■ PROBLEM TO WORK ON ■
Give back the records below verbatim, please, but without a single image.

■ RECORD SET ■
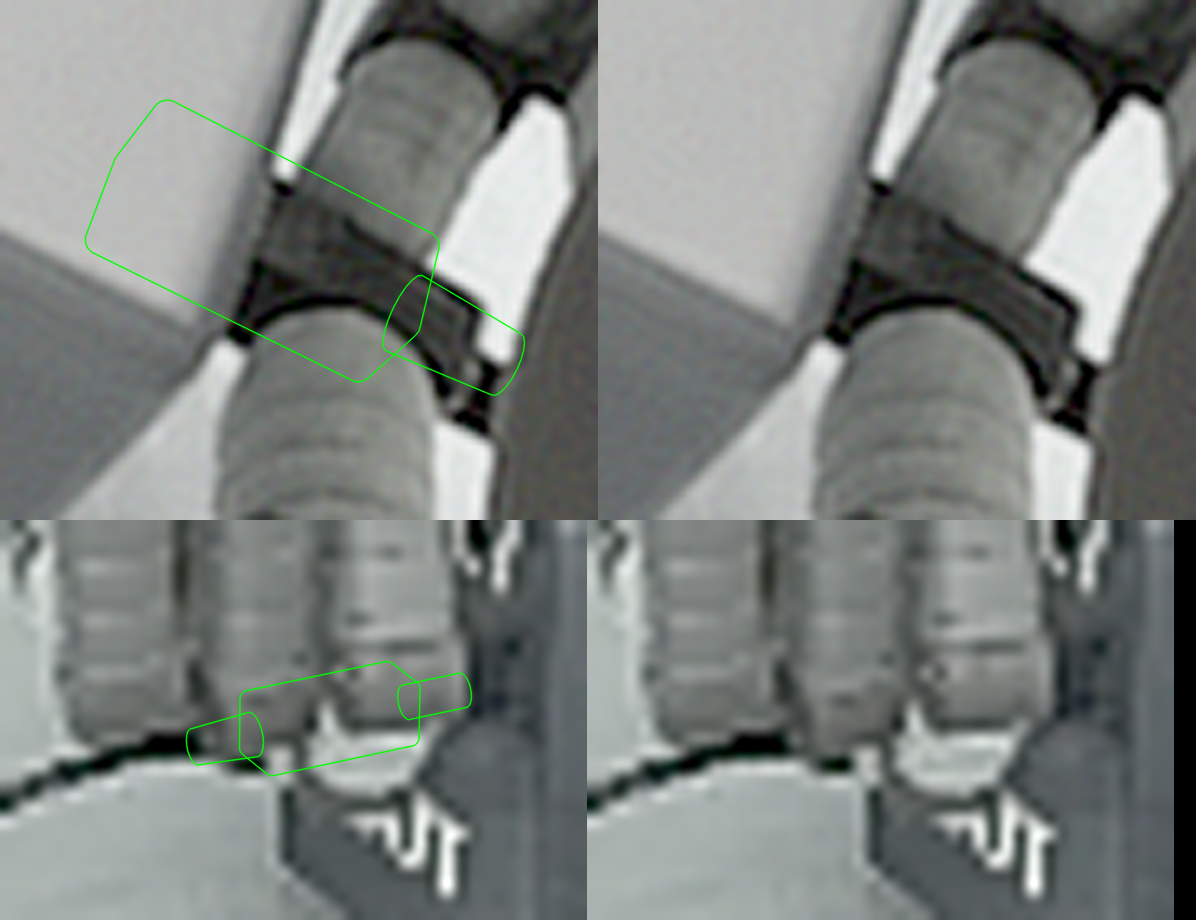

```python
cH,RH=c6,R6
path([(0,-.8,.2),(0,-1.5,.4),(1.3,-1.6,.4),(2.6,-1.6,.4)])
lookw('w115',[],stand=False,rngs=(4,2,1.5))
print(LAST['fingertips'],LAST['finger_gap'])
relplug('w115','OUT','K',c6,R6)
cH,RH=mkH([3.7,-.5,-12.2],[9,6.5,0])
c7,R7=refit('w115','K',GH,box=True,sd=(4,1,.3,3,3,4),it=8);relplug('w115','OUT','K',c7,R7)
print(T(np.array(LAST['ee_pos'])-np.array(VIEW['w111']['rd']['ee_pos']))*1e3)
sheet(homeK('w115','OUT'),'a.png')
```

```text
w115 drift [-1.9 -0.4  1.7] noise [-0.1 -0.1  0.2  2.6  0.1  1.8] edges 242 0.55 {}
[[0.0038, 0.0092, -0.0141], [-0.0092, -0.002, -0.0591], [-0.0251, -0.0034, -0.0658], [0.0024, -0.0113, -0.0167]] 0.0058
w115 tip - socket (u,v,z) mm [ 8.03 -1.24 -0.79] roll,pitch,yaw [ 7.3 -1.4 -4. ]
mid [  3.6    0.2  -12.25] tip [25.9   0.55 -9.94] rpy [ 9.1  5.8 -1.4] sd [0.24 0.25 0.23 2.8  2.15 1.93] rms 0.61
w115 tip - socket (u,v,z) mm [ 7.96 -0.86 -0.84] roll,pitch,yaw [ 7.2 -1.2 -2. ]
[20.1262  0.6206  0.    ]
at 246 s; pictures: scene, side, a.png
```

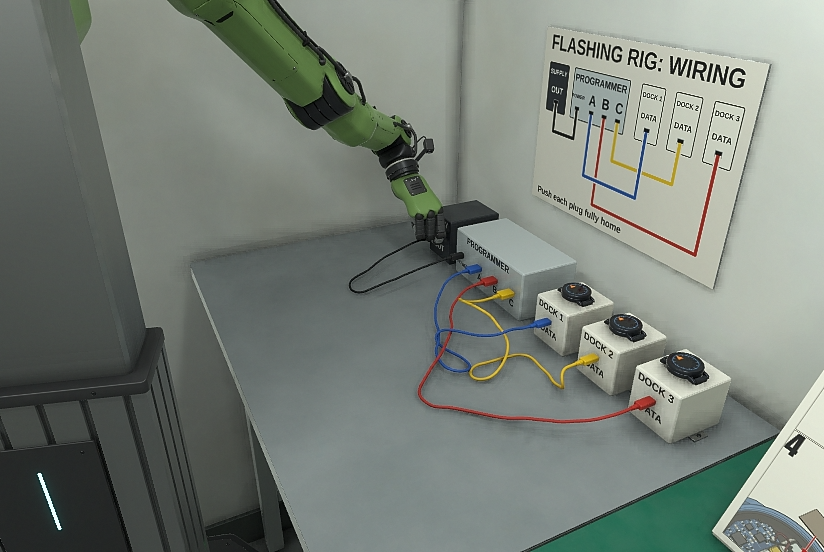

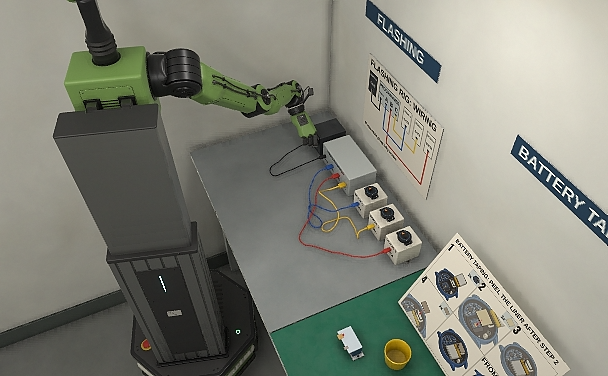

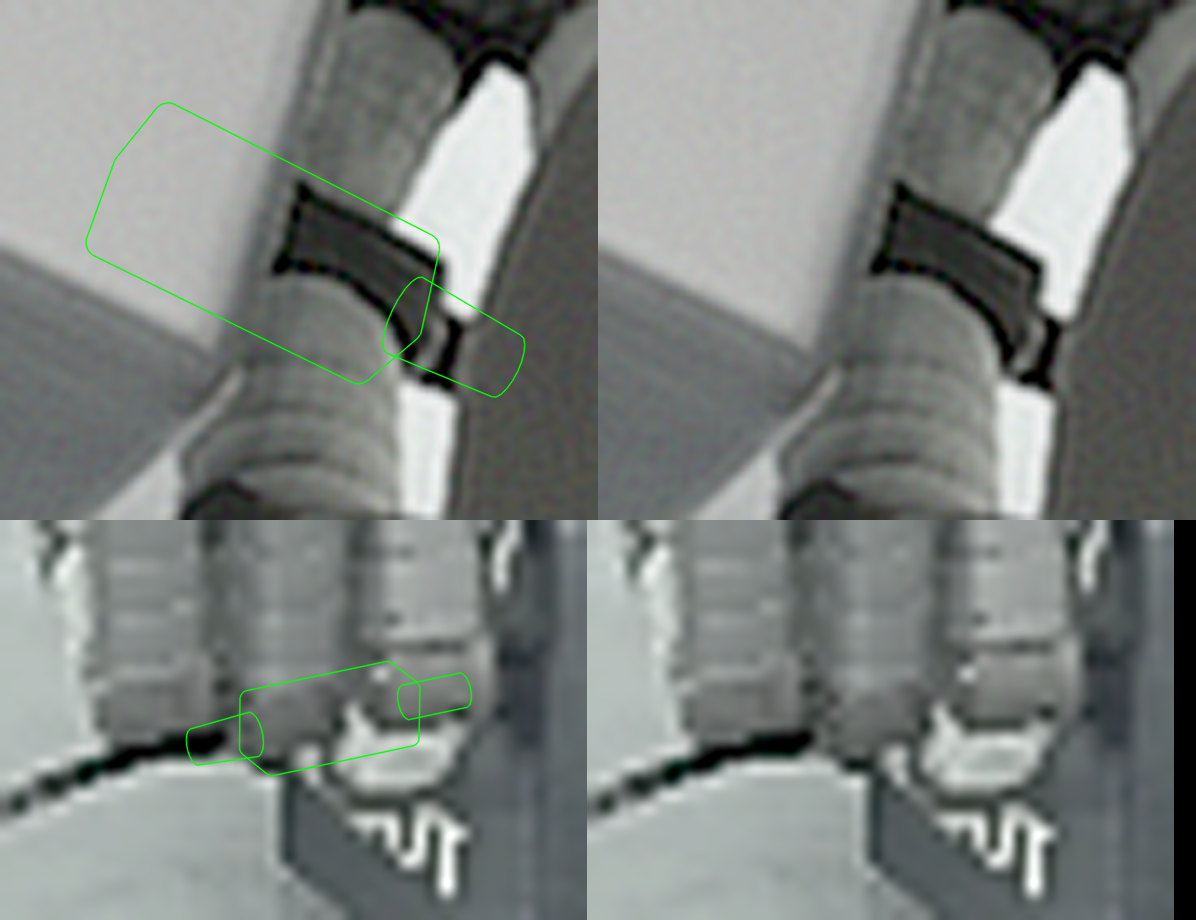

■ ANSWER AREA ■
```python
cH,RH=c6,R6
path([(0,-.8,.2),(0,-1.5,.4),(1.3,-1.6,.4),(2.6,-1.6,.4)])
lookw('w115',[],stand=False,rngs=(4,2,1.5))
print(LAST['fingertips'],LAST['finger_gap'])
relplug('w115','OUT','K',c6,R6)
cH,RH=mkH([3.7,-.5,-12.2],[9,6.5,0])
c7,R7=refit('w115','K',GH,box=True,sd=(4,1,.3,3,3,4),it=8);relplug('w115','OUT','K',c7,R7)
print(T(np.array(LAST['ee_pos'])-np.array(VIEW['w111']['rd']['ee_pos']))*1e3)
sheet(homeK('w115','OUT'),'a.png')
```

```text
w115 drift [-1.9 -0.4  1.7] noise [-0.1 -0.1  0.2  2.6  0.1  1.8] edges 242 0.55 {}
[[0.0038, 0.0092, -0.0141], [-0.0092, -0.002, -0.0591], [-0.0251, -0.0034, -0.0658], [0.0024, -0.0113, -0.0167]] 0.0058
w115 tip - socket (u,v,z) mm [ 8.03 -1.24 -0.79] roll,pitch,yaw [ 7.3 -1.4 -4. ]
mid [  3.6    0.2  -12.25] tip [25.9   0.55 -9.94] rpy [ 9.1  5.8 -1.4] sd [0.24 0.25 0.23 2.8  2.15 1.93] rms 0.61
w115 tip - socket (u,v,z) mm [ 7.96 -0.86 -0.84] roll,pitch,yaw [ 7.2 -1.2 -2. ]
[20.1262  0.6206  0.    ]
at 246 s; pictures: scene, side, a.png
```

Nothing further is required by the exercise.